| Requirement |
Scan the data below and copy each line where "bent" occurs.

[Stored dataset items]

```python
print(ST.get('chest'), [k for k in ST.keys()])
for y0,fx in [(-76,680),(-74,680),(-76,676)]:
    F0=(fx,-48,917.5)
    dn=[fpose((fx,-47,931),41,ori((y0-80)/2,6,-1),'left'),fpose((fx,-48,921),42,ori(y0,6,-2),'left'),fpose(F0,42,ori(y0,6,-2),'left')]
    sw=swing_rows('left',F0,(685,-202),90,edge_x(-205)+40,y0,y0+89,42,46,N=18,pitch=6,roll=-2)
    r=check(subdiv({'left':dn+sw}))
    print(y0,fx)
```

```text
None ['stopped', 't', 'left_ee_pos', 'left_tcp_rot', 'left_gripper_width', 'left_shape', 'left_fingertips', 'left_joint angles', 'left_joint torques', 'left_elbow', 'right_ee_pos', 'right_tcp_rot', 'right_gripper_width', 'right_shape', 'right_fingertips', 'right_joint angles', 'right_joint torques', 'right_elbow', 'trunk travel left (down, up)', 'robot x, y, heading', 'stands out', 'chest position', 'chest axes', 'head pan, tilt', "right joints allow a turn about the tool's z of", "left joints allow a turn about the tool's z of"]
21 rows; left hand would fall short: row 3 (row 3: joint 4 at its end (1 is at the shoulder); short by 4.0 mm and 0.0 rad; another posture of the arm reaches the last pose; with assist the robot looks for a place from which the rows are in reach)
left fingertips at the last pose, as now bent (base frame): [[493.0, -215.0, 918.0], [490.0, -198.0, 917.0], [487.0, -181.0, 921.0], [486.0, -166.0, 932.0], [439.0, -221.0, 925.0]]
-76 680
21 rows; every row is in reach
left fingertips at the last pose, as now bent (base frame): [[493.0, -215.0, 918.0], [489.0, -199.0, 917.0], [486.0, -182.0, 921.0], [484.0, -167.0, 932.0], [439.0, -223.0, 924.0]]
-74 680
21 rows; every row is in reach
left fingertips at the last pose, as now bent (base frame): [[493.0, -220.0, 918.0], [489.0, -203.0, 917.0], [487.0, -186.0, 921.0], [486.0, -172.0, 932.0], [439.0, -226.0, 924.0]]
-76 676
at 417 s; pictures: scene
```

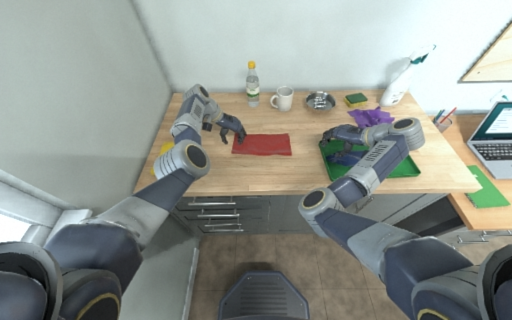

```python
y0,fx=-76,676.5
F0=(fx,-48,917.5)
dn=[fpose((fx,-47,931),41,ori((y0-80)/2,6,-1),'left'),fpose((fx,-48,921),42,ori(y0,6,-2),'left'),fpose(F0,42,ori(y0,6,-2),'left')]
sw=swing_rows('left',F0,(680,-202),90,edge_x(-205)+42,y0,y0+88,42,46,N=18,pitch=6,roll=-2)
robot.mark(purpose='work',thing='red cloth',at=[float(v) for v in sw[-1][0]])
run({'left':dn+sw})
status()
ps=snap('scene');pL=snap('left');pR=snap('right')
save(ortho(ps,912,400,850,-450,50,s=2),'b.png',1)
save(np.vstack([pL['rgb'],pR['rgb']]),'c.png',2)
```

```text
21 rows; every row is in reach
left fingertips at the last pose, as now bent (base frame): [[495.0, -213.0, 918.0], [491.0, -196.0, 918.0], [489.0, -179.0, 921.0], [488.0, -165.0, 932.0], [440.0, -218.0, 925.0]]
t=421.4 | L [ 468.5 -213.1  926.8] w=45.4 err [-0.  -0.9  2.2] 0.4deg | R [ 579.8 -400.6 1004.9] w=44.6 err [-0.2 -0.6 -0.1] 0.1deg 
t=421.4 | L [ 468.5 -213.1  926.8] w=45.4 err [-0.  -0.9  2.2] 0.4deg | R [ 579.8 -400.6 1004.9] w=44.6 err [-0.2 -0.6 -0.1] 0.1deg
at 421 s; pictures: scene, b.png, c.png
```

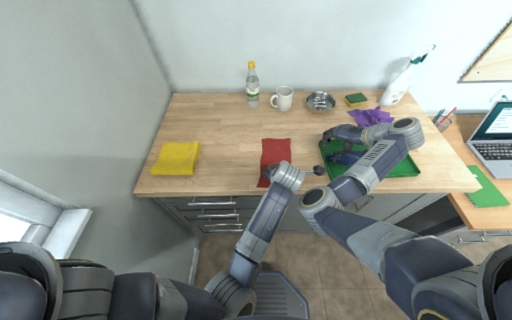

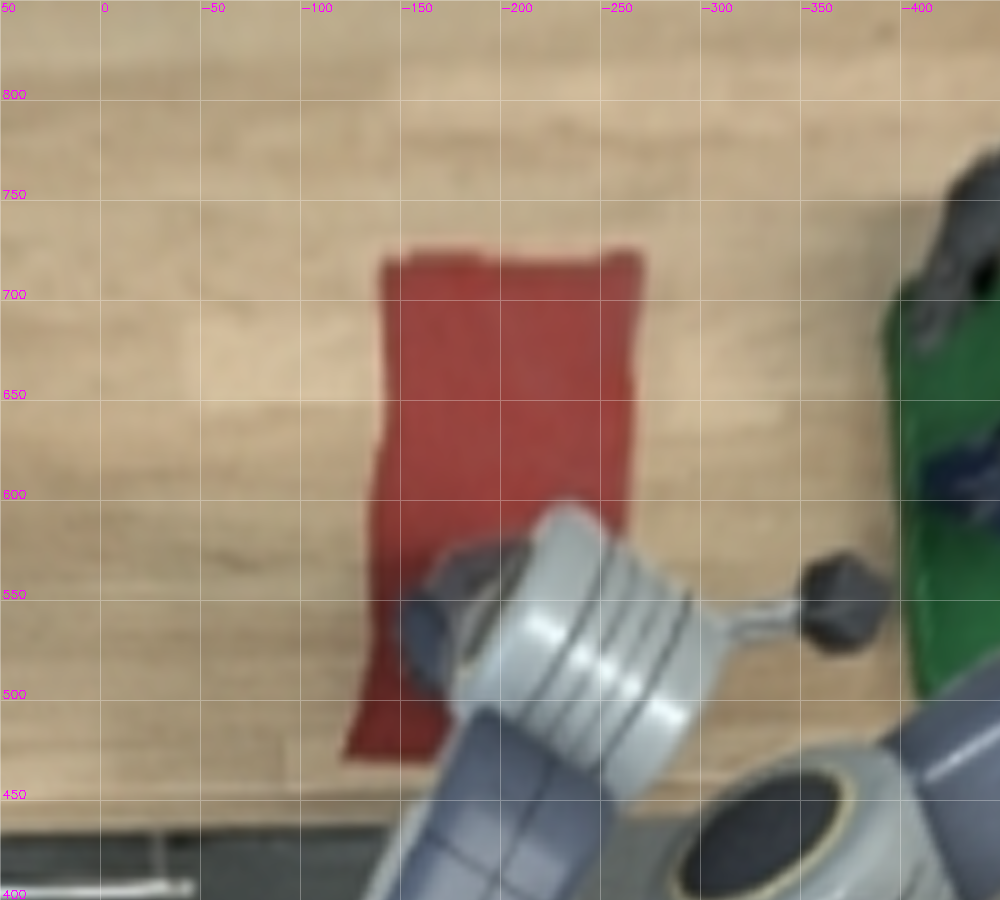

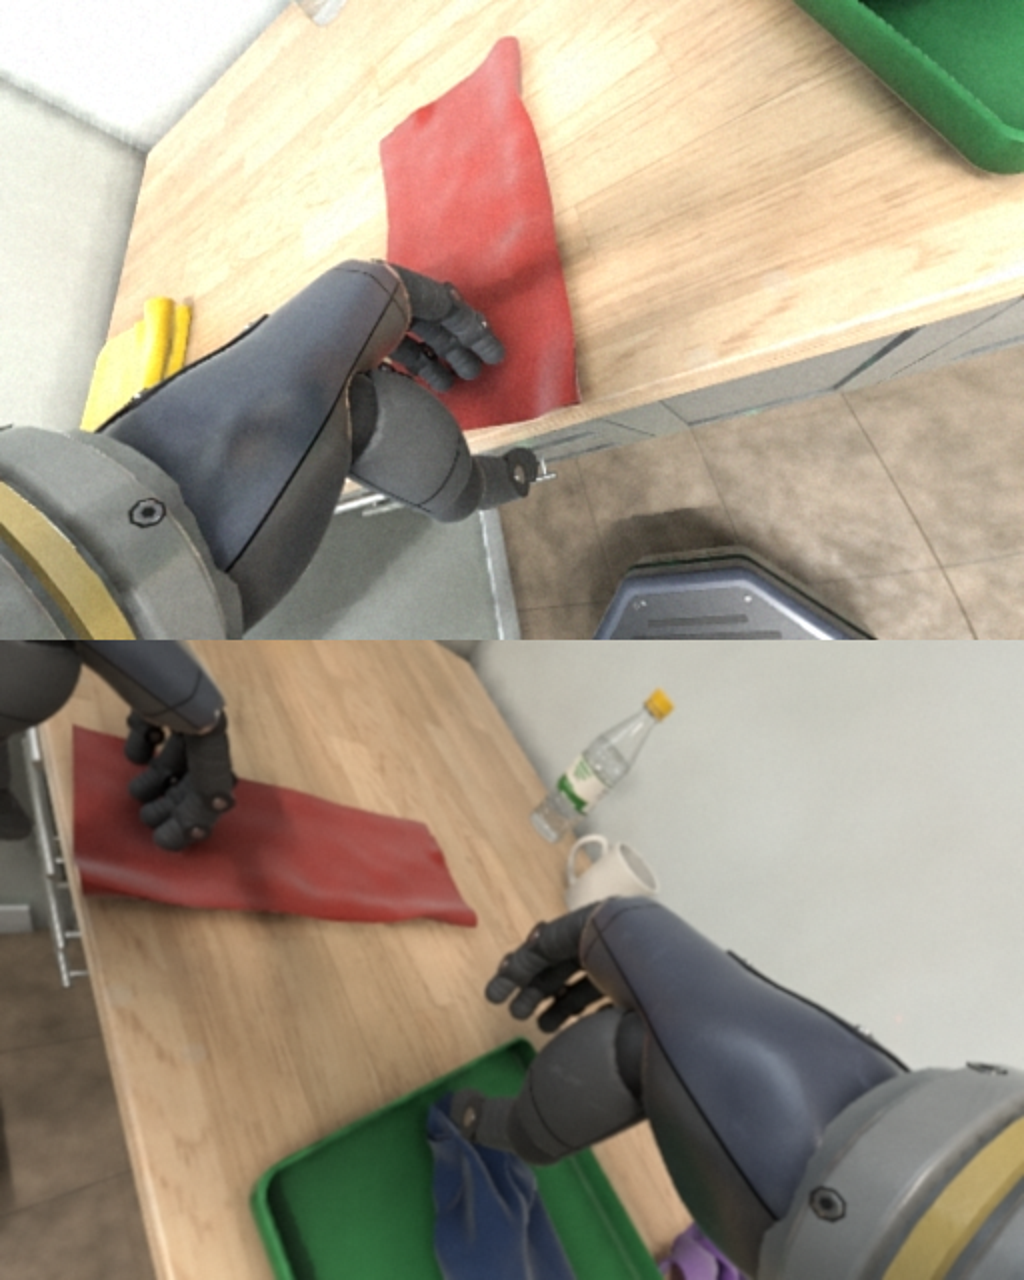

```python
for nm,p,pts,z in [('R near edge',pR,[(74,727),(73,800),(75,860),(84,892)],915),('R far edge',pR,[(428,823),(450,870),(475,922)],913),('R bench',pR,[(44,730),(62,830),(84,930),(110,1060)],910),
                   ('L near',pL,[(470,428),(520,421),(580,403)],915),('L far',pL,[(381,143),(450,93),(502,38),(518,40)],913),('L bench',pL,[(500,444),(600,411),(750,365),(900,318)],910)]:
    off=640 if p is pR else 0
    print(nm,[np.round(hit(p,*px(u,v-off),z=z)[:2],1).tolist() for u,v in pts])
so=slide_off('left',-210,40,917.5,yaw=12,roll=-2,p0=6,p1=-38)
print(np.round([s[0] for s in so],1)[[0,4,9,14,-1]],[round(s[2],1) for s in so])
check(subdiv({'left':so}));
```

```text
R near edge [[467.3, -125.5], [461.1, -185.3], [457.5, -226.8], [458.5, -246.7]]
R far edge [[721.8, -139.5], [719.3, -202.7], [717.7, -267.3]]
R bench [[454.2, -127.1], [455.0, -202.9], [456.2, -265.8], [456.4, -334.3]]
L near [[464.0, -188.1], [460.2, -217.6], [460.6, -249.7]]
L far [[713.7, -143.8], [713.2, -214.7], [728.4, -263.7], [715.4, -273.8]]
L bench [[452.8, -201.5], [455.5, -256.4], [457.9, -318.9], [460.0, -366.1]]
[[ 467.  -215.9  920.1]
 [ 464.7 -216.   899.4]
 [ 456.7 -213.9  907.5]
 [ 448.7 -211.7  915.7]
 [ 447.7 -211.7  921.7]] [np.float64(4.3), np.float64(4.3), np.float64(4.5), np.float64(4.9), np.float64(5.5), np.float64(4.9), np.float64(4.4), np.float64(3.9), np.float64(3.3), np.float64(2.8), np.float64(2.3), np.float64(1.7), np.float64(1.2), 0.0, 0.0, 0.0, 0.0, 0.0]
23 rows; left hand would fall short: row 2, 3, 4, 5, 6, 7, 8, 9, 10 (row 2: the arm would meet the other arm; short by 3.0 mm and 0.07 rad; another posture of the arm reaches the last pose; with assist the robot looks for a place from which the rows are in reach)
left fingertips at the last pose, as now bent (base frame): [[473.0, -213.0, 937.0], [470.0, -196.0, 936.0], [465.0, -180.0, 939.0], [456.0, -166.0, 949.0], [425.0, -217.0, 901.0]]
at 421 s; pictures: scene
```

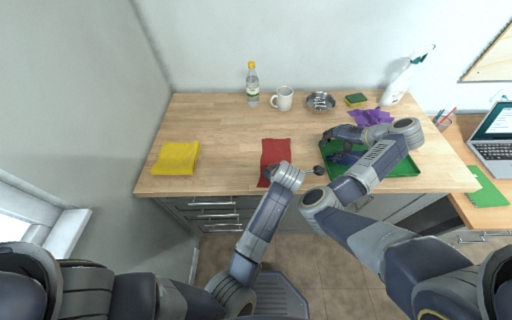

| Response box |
left fingertips at the last pose, as now bent (base frame): [[493.0, -215.0, 918.0], [490.0, -198.0, 917.0], [487.0, -181.0, 921.0], [486.0, -166.0, 932.0], [439.0, -221.0, 925.0]]
left fingertips at the last pose, as now bent (base frame): [[493.0, -215.0, 918.0], [489.0, -199.0, 917.0], [486.0, -182.0, 921.0], [484.0, -167.0, 932.0], [439.0, -223.0, 924.0]]
left fingertips at the last pose, as now bent (base frame): [[493.0, -220.0, 918.0], [489.0, -203.0, 917.0], [487.0, -186.0, 921.0], [486.0, -172.0, 932.0], [439.0, -226.0, 924.0]]
left fingertips at the last pose, as now bent (base frame): [[495.0, -213.0, 918.0], [491.0, -196.0, 918.0], [489.0, -179.0, 921.0], [488.0, -165.0, 932.0], [440.0, -218.0, 925.0]]
left fingertips at the last pose, as now bent (base frame): [[473.0, -213.0, 937.0], [470.0, -196.0, 936.0], [465.0, -180.0, 939.0], [456.0, -166.0, 949.0], [425.0, -217.0, 901.0]]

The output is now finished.